= Pacific Islands Political Studies Association =

International academic body

The Pacific Islands Political Studies Association (PIPSA) is an international academic body dedicated to the study of Pacific Islands states and territories, focusing on their societies, politics, systems of government, international relations and geopolitics.

== Leadership ==
The current executive, as of March 2025, is:
President:
Professor Transform Aqorau, Vice-Chancellor, Solomon Islands National University.
Immediate Past President:
Professor Stephanie Lawson, Macquarie University.
Vice-Presidents:
Dr Mercy Masta, Australian National University.
Dr Anthony Tutugoro, L’université de la Nouvelle-Calédonie.
Secretary:
Ms Mengdi Zhang, Victoria University of Wellington.
Executive Committee Members:
Associate Professor Nicole George, University of Queensland.
Mr Priestley Habru, University of Adelaide.
Mr Romitesh Kant, Australian National University.
Associate Professor Anna Powles, Massey University.

== History ==

The first ever event was at Brigham Young University (BYU) campus in Hawaii in 1987 where a conference was held among a group of scholars of the Pacific Islands who recognised the need to stimulate and coordinate research and other academic activities to develop knowledge and understanding of the region. The name 'Pacific Island Political Studies Association' originated at that meeting.

== Membership ==
While the majority of PIPSA’s members are academics, members also come from the ranks of aid workers, business people, the clergy, military officers, politicians and public servants. Membership of PIPSA is informal and calculated on attendance at PIPSA conferences. At the 2025 conference, held at Victoria University of Wellington, NZ, in February 2025 there were approximately 200 attendees, some 85 of whom delivered presentations.

== Activities ==
PIPSA’s principal activity is a biennial conference held at different locations around the Pacific. PIPSA Conferences have so far been held in Hawai'i, Australia, the Cook Islands, Guam, Palau, New Caledonia, New Zealand, Samoa, Tahiti and Niue. The next conference is expected to be held at the Solomon Islands National University in 2027.

== Publications ==
Papers from the PIPSA conference held in Rarotonga in 1993 were published in a volume called New Politics in the South Pacific (1994).
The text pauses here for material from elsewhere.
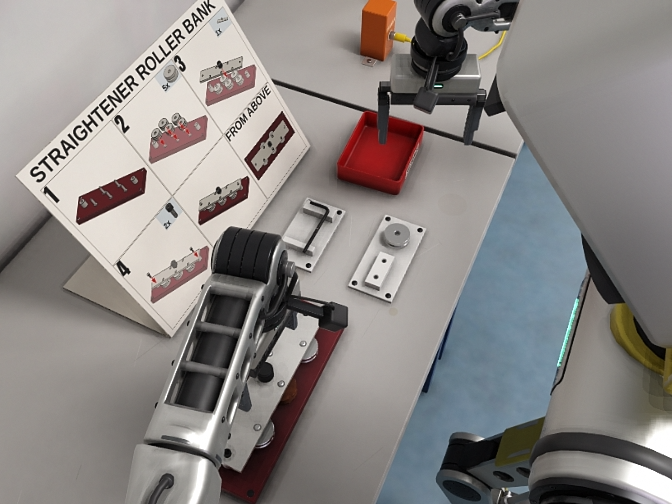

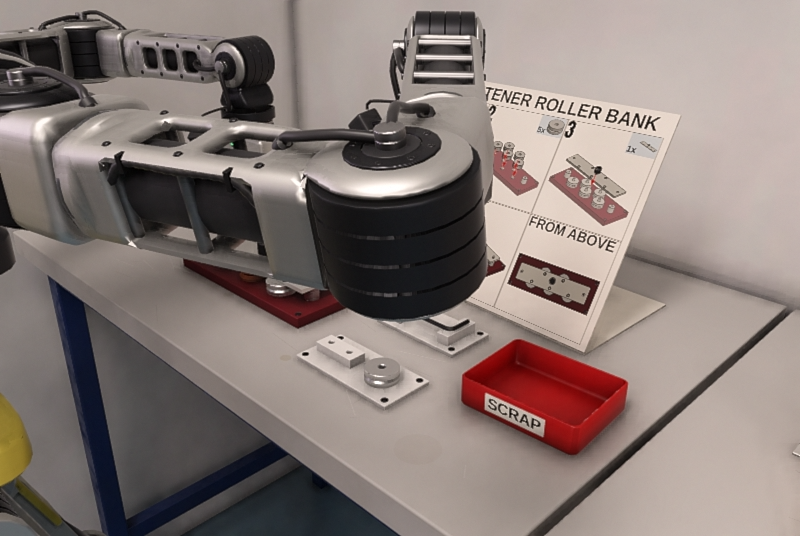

The fifth PIPSA conference, held in Palau in 1996, resulted in the publication of Leadership in the Pacific Islands: Tradition and the Future (1998), edited by Don Shuster, Peter Lamour and Karin von Strokirch (subsidized by Palauan chief Roman Tmetuchl).

Following the 2016 conference in Niue, a special issue on 'Pacific Regional Politics', edited by Stephanie Lawson, was published in The Round Table, 106 (2), 2017.